Gross margin is a company’s total sales revenue minus its cost of goods sold, divided by the total sales revenue and expressed as a percentage. Net margin is the ratio of net profits to revenues for a company or business segment – typically expressed as a percentage – that shows how much of each dollar earned by the company is translated into profits.


The above table shows that PVD’s Gross margin has an average of 100 percent, which represents a good standing. Net margin has an average of 46.77 percent. This represents how much of each dollar earned by the company is translated into profits.

Cash Flow Statement

Cash flow margin is a measure of the money a company generates from its core operations per dollar of sales. The operating cash flow can be found on the company’s cash flow statement, and the revenue can be found on the income statement. A high operating cash flow margin can indicate that a company is efficient at converting sales to cash, and may also be an indication of high earnings quality.

Free cash flow (FCF) is a measure of financial performance calculated as operating cash flow minus capital expenditures. It represents the cash that a company is able to generate after laying out the money required to maintain or expand its asset base.
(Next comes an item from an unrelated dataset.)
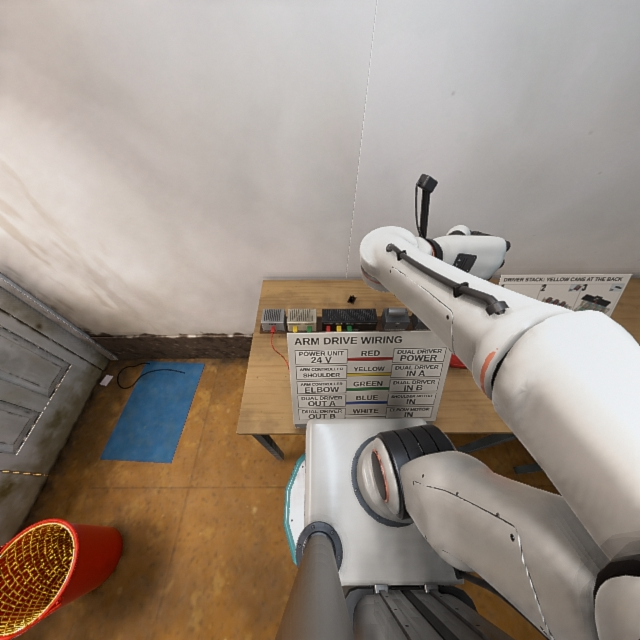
Cash flow margin was averaging of 0.41 or 41 percent, which represents a high operating cash flow margin; an indication that a company is efficient at converting sales to cash. Free cash flow has an average of Ch. $ 108.33 or $21 million, which represents that the company is able to pay dividends, or expands its asset base.

Investment Valuation

The totem Investment model in the valuation of equity adopts the investment style of Benjamin Graham; this model adopts the investment style of Benjamin Graham, the father of Value Investing. The essence of Graham’s Value Investing is that any investment should be worth substantially more than an investor has to pay for it. He believed in thorough analysis, which we call fundamental analysis. He was looking for companies with a strong balance sheet or those with little debt, above average profit margin and ample cash flow. His valuation seeks out undervalued companies whose stock price is temporarily down, but whose fundamentals are sound in the end. His philosophy was to buy wisely when prices fall and to sell wisely when the price rises a great deal.
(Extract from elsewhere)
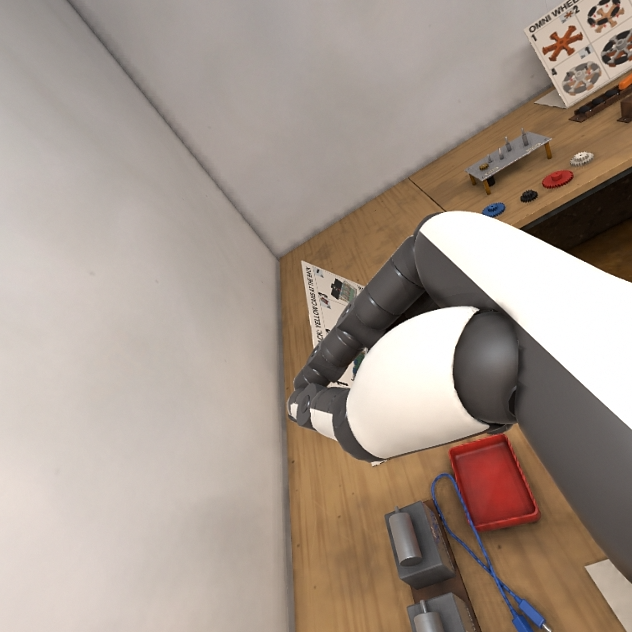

The sustainable growth rate was averaging 15.23 percent. This measure how much a firm can grow without borrowing more money. Furthermore, the margin of safety using the Benjamin Graham method was averaging 0.84 or 84 percent which passed Graham’s requirement of at least 40 percent. The market price as of November 26, 2013, is 86.90 with 1.9 billion market capitalization.

Relative Valuation Method

The relative valuation method for valuing a stock is to compare the market values of the stock with the fundamentals (earnings, book value, growth multiples, cash flow, and other metrics) of the stocks.


The above table tells us that return on equity or ROE has an average of 29.89 this is the amount of net income returned as a percentage of shareholders equity. Book value per share was averaging 24.10 while Price to earnings ratio was averaging 6.96. This is the price that investors are willing to pay. The earnings per share were averaging $ 7.55. This is the company’s net earnings allocated to each share of common stocks.

The Warren Buffet Method

Totem also adopts the Warren Buffet method using the financial calculator in the equity selection. The table below shows my calculation.


The idea behind this method is when the total value is greater than the market price, the stock then is trading at an undervalued price. As shown in the table above, the total value is $173.48 and the market price used as of November 17, 2013, is 87.


The overall company’s valuation shows that PVD is financially stable. The margin of safety passed the criteria based on the Benjamin Graham method. The Warren Buffet method shows that the stock was undervalued, so therefore Administradora de Fondos de Pensiones is a good BUY.